Conan swallowed nervously. "Should I get a cat-scan too? I haven't had any problems like that, but Okiagari did stuff a bunch of someone else's memories into my head. That can't be good."

"If you were going to have problems, we'd have noticed them already."

He sighed. "I suppose you're right." He made a mental note to ask his parents to take him to a doctor, just in case. Areku had woken up only a couple months ago, the last time he'd talked with Haibara. It'd been even longer since he talked to Hattori. Not that he was completely out of contact with everyone in Japan, but some goodbyes had been more traumatic than others. Like Kogorou, the man who simultaneously become Conan's adoptive father and his unknowing sock puppet, the man he'd regularly drugged, lied to, and manipulated.

"So, if I come back..." he paused, not sure how to go on.

"You should. Of course, I say that for selfish reasons."

"Right. How about progress on the antidote?"

She made a halfhearted laugh. "Same as last time. Agasa still doesn't have the money to get the equipment or lab rats I need. Almost makes me miss my old lab."

"I'm not sure I want to go back now, anyways," Conan said quietly.

"But, I am going to finish it," she added hastily. "Just in case there's any of the poison out there, waiting to shrink someone else. It may have to wait until I have the backing of a university though."

He hummed some sort of agreement. The fact that it was the middle of the night was making itself known in the form of a massive yawn.

"Kudou..." Haibara said, snickering, "Get some sleep.
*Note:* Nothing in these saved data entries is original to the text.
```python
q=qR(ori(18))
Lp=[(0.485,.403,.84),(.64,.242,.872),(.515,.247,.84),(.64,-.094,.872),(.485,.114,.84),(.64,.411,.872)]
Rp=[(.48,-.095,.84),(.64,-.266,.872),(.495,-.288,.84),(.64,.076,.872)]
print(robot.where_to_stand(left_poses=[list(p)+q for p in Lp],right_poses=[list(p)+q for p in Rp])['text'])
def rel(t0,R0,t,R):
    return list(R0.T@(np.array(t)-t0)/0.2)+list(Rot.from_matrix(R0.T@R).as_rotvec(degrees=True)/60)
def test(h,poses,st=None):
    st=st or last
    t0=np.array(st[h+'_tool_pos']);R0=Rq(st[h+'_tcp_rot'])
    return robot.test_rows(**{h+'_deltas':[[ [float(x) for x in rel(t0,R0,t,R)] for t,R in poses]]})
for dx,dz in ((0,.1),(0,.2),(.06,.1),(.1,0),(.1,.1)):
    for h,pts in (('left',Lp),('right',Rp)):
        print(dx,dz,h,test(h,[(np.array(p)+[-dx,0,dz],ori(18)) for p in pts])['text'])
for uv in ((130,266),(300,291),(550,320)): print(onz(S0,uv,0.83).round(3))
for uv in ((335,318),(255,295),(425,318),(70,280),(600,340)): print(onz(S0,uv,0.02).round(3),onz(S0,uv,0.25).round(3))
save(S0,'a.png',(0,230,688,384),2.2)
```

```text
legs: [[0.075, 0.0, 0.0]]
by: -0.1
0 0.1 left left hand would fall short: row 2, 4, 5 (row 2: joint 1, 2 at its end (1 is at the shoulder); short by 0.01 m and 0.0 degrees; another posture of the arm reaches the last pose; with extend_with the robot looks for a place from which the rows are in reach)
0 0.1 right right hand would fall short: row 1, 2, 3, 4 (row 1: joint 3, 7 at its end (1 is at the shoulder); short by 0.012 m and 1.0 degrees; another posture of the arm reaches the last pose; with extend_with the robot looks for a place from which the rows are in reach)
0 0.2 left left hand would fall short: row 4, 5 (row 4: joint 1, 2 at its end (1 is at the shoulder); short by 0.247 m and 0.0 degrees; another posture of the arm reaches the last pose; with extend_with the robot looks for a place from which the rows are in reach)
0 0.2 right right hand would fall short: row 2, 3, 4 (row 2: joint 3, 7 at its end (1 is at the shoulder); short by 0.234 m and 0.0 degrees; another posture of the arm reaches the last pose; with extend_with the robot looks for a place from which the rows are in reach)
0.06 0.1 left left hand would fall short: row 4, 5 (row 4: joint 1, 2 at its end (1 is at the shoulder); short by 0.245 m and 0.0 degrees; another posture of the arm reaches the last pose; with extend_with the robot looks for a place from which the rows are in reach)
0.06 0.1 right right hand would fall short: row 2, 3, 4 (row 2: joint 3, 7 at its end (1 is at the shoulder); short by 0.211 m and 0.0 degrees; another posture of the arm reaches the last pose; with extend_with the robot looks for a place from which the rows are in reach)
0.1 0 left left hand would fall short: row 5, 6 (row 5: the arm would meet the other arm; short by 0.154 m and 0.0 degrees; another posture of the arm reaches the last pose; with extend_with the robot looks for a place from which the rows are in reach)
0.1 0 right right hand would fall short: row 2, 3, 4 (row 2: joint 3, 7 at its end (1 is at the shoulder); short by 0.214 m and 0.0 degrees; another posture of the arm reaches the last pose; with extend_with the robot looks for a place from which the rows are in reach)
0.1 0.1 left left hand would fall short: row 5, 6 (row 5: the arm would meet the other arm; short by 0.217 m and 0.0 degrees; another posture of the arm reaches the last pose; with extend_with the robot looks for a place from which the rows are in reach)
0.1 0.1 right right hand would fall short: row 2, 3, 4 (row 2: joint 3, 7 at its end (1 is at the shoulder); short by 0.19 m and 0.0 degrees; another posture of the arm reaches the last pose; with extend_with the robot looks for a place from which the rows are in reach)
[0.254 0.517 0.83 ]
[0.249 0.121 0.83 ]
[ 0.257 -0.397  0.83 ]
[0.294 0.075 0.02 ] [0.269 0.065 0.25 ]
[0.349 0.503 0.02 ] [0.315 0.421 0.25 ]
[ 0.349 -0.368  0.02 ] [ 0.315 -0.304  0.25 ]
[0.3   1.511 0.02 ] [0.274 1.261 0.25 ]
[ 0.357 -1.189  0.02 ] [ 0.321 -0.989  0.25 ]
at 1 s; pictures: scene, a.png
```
You're a growing boy, for goodness sake!"

"Right. Thanks Haibara," he mumbled, a smile creeping across his lips.

They said their goodbyes, and he started the long meander back home.

The End


Author's Note


This has been a fun little adventure. I see a lot of people writing stories like this one. Detective Conan has been going for so long, with no end in sight, that to relieve the tension, we write the end for Mr. Aoyama. So many of us, writing the ending, fixing the flaws that we see in the series, whether consciously or unconsciously, that's what we do. But we don't stop there. We go down the roads not walked, paths that the original author would never think to take. We blend it with other series, just to see what would happen.

This is art. Fanfiction is an artform. Don't ever let the claim that fanfiction isn't art go unchallenged.

Art, at its core, is simulation. It can be simulating seeing a sunset, or falling in love, or the feeling of nostalgia. Some simulations are more skillfully done than others, some simulations are of unpleasant things, some simulations show us ugly parts of ourselves and our societies that we'd rather ignore, but these all are still art.

Fanfic writers and fanartists and fangame-makers and cosplayers and role players and filk singers and fanfilm makers and AMV editors and conlangers, we are artists. Our art derivational, and many of us are amateurs and hobbyists, and many of us will never earn a dime from our works, no matter how well-loved or well-known they are, but that doesn't make our art lesser.

Don't let the presuppositions of the categorizing of what is worthy of the title of "art" make you love your art any less, or your ambitions for it any smaller.

Odd. I started out talking about how much fun this fanfic was to write, and ended up composing my manifesto.